Local chip design firms can cater to e2Ws worldwide: Cadence’s India MD

Jaswinder Ahuja Managing director for India and corporate vice-president, international headquarters, Cadence Design Systems


Cadence Design Systems, the world’s leader in electronic systems design and automation, headquartered in San Jose in the US, sees a huge opportunity for homegrown chip and electronic design startups to make products catering to the global electric two-wheeler industry, beginning with supplying to domestic players like Ola, TVS and Ather, amongst others.

 


Speaking to Business Standard in an exclusive interview, Cadence Systems managing director for India and corporate vice-president, international headquarters, Jaswinder Ahuja, said: “Globally, chip design companies concentrate on the four-wheeler industry or, at most, serve the high-end of the two-wheeler market like a BMW. So here lies an opportunity for Indian design startups to get in.”

 

Ahuja said that though India has a vibrant two-wheeler market, companies like Ola or TVS have no choice but to buy chips from global players to power their EVs. However, the big chip design players do not provide them the same service as they do, for instance, to a Bosch or a Denso, which buy from them in huge volumes. 

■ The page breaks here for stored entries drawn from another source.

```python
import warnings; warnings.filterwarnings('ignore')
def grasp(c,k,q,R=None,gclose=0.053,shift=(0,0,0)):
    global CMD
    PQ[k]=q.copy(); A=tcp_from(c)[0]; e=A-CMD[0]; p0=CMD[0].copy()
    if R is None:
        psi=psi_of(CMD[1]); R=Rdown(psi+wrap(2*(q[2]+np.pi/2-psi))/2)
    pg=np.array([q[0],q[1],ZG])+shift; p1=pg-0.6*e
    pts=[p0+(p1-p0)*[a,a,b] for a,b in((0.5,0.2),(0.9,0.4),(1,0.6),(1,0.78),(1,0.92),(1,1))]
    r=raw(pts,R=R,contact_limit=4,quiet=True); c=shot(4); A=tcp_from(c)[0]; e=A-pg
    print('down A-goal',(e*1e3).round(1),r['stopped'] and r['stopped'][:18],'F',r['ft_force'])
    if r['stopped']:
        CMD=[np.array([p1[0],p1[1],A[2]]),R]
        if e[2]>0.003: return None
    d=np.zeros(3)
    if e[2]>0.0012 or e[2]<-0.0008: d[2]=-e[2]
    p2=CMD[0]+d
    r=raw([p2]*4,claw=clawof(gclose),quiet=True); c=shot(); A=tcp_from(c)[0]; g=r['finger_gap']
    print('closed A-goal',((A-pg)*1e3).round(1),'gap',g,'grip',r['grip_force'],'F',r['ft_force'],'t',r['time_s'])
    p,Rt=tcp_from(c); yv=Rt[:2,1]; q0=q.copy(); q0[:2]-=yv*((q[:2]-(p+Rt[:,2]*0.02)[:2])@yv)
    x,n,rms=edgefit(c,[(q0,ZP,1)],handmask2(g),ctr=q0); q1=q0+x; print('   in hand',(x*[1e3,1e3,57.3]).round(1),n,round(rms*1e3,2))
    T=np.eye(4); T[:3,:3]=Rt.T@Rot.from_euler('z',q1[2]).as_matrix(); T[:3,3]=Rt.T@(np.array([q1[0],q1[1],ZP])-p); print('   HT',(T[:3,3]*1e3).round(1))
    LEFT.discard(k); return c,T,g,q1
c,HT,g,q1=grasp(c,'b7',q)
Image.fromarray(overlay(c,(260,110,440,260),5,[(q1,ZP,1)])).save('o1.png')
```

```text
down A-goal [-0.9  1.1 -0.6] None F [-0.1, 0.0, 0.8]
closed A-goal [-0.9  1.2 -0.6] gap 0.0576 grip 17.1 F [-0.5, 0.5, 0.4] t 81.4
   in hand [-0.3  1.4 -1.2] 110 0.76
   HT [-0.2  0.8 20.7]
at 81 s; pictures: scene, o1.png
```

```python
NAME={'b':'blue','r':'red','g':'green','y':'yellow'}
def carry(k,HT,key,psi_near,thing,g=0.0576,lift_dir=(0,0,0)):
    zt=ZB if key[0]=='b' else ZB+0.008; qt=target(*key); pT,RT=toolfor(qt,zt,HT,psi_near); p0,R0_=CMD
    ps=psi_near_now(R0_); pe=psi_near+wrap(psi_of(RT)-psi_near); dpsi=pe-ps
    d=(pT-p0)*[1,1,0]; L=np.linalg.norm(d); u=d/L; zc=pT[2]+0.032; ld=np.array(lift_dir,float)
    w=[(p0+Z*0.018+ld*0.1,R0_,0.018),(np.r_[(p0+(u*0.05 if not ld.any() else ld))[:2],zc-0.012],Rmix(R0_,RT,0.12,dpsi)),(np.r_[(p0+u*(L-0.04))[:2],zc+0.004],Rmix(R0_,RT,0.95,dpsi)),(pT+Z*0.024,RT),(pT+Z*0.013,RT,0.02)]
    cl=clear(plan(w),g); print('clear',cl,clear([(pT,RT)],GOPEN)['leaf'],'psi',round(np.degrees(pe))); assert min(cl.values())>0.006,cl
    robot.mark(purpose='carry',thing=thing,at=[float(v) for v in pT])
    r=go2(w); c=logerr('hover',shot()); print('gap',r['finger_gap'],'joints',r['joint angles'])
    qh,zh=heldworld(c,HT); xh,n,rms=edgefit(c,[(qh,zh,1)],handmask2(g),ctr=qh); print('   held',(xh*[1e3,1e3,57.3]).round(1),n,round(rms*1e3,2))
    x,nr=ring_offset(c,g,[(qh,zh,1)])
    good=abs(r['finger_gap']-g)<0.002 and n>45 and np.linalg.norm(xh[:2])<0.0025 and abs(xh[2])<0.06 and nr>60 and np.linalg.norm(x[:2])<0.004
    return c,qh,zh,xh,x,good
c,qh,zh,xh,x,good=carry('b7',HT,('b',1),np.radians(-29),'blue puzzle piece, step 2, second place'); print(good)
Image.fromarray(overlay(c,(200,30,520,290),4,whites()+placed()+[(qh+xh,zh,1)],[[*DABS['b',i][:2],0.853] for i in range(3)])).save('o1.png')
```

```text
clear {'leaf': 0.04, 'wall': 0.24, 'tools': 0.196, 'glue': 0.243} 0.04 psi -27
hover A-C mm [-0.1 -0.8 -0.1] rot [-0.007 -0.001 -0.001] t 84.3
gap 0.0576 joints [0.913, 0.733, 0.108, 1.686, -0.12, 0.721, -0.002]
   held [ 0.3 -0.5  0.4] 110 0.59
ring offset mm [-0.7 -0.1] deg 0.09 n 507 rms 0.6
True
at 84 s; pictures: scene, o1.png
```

“This is a big and growing market for home-grown chip design players to address. And they should not restrict themselves only to India. They should tap the entire global two-wheeler market, which is bigger than four-wheelers, in Asia, Africa and Latin America to get volumes and economies of scale. No chip player depends only on one market,” said Ahuja. 


He points out, moreover, that there are two clearly different markets in the semiconductor sweepstakes. The first is the established and matured market in developed countries, where the big global players control the narrative as they have the advantage of economies of scale and huge resources which cannot be matched by any Indian startup. 

 

“However, there is another market in emerging economies whose requirements are very different, such as in India, Asia, Africa, and Latin America. This is where Indian startups should focus with rugged, low-cost solutions and new applications,” Ahuja said.

Emphasising the importance of design in electronics and semiconductors, Ahuja said that the global electronic product market is pegged at $3 trillion annually, which in turn is fuelled by a $600 billion semiconductor market. At the bottom of the inverted pyramid is a $10 billion design industry which enables them. “The fact is that if you cannot design chips and electronic products, semiconductor manufacturing cannot flourish for very long,” Ahuja said.     

 

He pointed out that India has an abundance of design talent, which is why all global players are using the country as a hub for cutting-edge designing. But he argued that it has very few electronic product or chip design companies and that is where there is a lacuna. “In large global companies someone in their headquarters is making a risk assessment as to where the business opportunity is, defining what products to build in the future, and handing it all over to the design team.

This expertise in the front-end process is missing in India,” Ahuja said. He identified many market opportunities for home-grown design companies, such as the building of electronic products to solve the problems of rural consumers, designing chips to support the country’s own navigation system, Navic., which can be used for fleet management, and also tapping into the Indian and global market for power management (smart meters) by designing chips for them so as to not have to import them.

 


Energy meters for power management is another big global market, according to Ahuja, who said that Indian startups should build a low-cost, rugged product to address this market.